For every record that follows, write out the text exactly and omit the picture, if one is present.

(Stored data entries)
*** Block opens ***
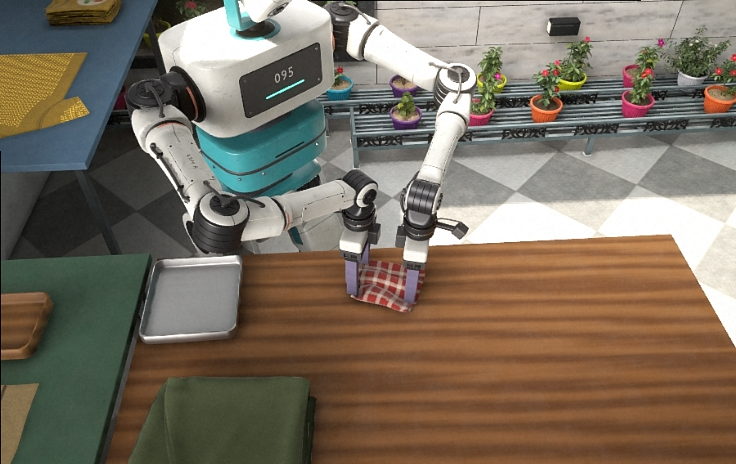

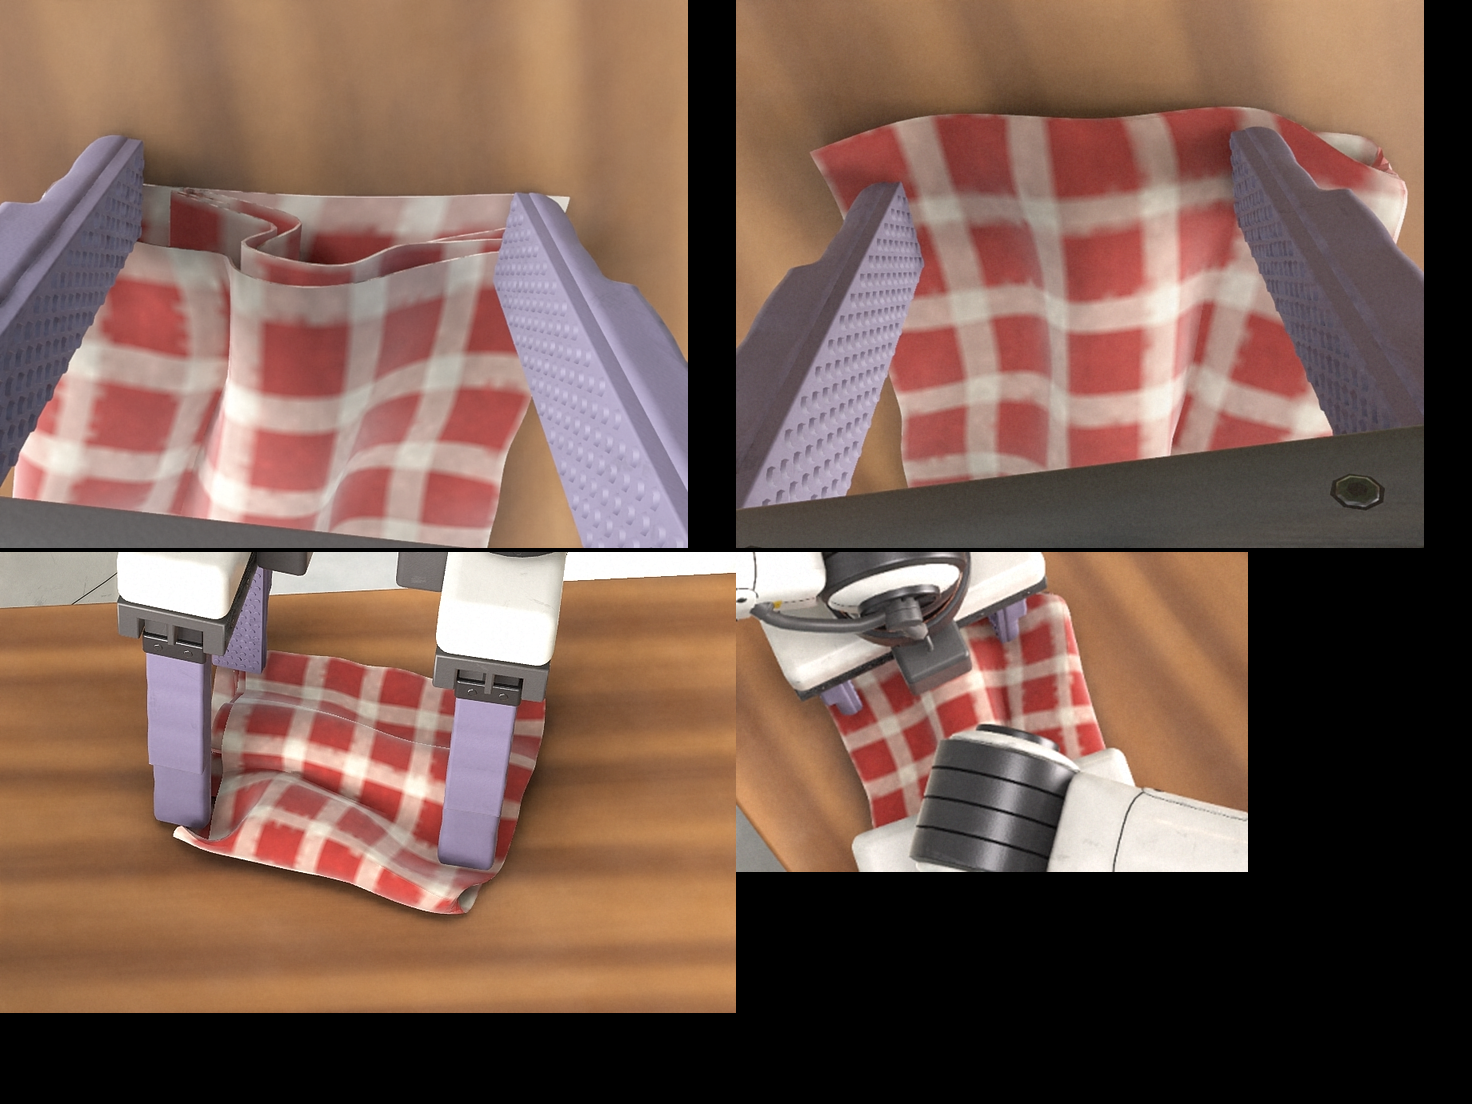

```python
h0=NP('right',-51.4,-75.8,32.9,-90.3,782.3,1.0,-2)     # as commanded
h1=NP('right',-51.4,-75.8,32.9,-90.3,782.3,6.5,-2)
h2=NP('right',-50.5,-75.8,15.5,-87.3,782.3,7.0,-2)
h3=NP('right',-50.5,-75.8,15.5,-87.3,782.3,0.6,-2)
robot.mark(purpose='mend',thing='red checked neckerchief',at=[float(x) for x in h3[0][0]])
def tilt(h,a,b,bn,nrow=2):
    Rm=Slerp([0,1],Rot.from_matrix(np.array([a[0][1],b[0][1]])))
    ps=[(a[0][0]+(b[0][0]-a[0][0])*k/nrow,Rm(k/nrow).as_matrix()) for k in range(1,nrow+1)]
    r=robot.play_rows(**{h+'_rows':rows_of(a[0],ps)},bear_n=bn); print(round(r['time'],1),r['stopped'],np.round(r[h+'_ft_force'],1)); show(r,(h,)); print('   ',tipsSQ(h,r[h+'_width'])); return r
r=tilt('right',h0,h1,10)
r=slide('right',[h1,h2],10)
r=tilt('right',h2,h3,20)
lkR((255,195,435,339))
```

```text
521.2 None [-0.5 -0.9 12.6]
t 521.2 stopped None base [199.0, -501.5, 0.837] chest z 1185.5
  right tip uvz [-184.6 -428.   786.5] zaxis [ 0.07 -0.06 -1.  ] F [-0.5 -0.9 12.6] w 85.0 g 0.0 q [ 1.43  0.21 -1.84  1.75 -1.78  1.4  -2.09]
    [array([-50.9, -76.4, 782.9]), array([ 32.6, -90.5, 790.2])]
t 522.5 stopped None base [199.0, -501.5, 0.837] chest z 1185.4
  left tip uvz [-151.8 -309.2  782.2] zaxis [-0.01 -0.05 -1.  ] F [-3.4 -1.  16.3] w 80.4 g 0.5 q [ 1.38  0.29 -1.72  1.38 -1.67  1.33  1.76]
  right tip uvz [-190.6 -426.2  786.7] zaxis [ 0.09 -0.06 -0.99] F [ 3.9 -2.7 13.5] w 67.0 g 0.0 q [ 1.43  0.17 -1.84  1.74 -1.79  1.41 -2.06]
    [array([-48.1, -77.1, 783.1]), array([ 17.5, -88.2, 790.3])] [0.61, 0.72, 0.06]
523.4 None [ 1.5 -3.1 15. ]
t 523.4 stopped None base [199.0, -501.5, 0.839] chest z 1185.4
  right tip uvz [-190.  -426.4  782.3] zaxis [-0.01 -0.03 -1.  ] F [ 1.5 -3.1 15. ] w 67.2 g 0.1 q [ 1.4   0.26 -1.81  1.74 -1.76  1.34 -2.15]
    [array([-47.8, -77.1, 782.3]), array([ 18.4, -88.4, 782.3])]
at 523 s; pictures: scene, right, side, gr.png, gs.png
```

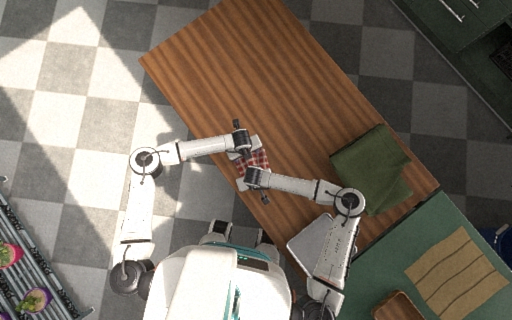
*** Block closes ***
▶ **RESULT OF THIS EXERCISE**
```python
h0=NP('right',-51.4,-75.8,32.9,-90.3,782.3,1.0,-2)     # as commanded
h1=NP('right',-51.4,-75.8,32.9,-90.3,782.3,6.5,-2)
h2=NP('right',-50.5,-75.8,15.5,-87.3,782.3,7.0,-2)
h3=NP('right',-50.5,-75.8,15.5,-87.3,782.3,0.6,-2)
robot.mark(purpose='mend',thing='red checked neckerchief',at=[float(x) for x in h3[0][0]])
def tilt(h,a,b,bn,nrow=2):
    Rm=Slerp([0,1],Rot.from_matrix(np.array([a[0][1],b[0][1]])))
    ps=[(a[0][0]+(b[0][0]-a[0][0])*k/nrow,Rm(k/nrow).as_matrix()) for k in range(1,nrow+1)]
    r=robot.play_rows(**{h+'_rows':rows_of(a[0],ps)},bear_n=bn); print(round(r['time'],1),r['stopped'],np.round(r[h+'_ft_force'],1)); show(r,(h,)); print('   ',tipsSQ(h,r[h+'_width'])); return r
r=tilt('right',h0,h1,10)
r=slide('right',[h1,h2],10)
r=tilt('right',h2,h3,20)
lkR((255,195,435,339))
```

```text
521.2 None [-0.5 -0.9 12.6]
t 521.2 stopped None base [199.0, -501.5, 0.837] chest z 1185.5
  right tip uvz [-184.6 -428.   786.5] zaxis [ 0.07 -0.06 -1.  ] F [-0.5 -0.9 12.6] w 85.0 g 0.0 q [ 1.43  0.21 -1.84  1.75 -1.78  1.4  -2.09]
    [array([-50.9, -76.4, 782.9]), array([ 32.6, -90.5, 790.2])]
t 522.5 stopped None base [199.0, -501.5, 0.837] chest z 1185.4
  left tip uvz [-151.8 -309.2  782.2] zaxis [-0.01 -0.05 -1.  ] F [-3.4 -1.  16.3] w 80.4 g 0.5 q [ 1.38  0.29 -1.72  1.38 -1.67  1.33  1.76]
  right tip uvz [-190.6 -426.2  786.7] zaxis [ 0.09 -0.06 -0.99] F [ 3.9 -2.7 13.5] w 67.0 g 0.0 q [ 1.43  0.17 -1.84  1.74 -1.79  1.41 -2.06]
    [array([-48.1, -77.1, 783.1]), array([ 17.5, -88.2, 790.3])] [0.61, 0.72, 0.06]
523.4 None [ 1.5 -3.1 15. ]
t 523.4 stopped None base [199.0, -501.5, 0.839] chest z 1185.4
  right tip uvz [-190.  -426.4  782.3] zaxis [-0.01 -0.03 -1.  ] F [ 1.5 -3.1 15. ] w 67.2 g 0.1 q [ 1.4   0.26 -1.81  1.74 -1.76  1.34 -2.15]
    [array([-47.8, -77.1, 782.3]), array([ 18.4, -88.4, 782.3])]
at 523 s; pictures: scene, right, side, gr.png, gs.png
```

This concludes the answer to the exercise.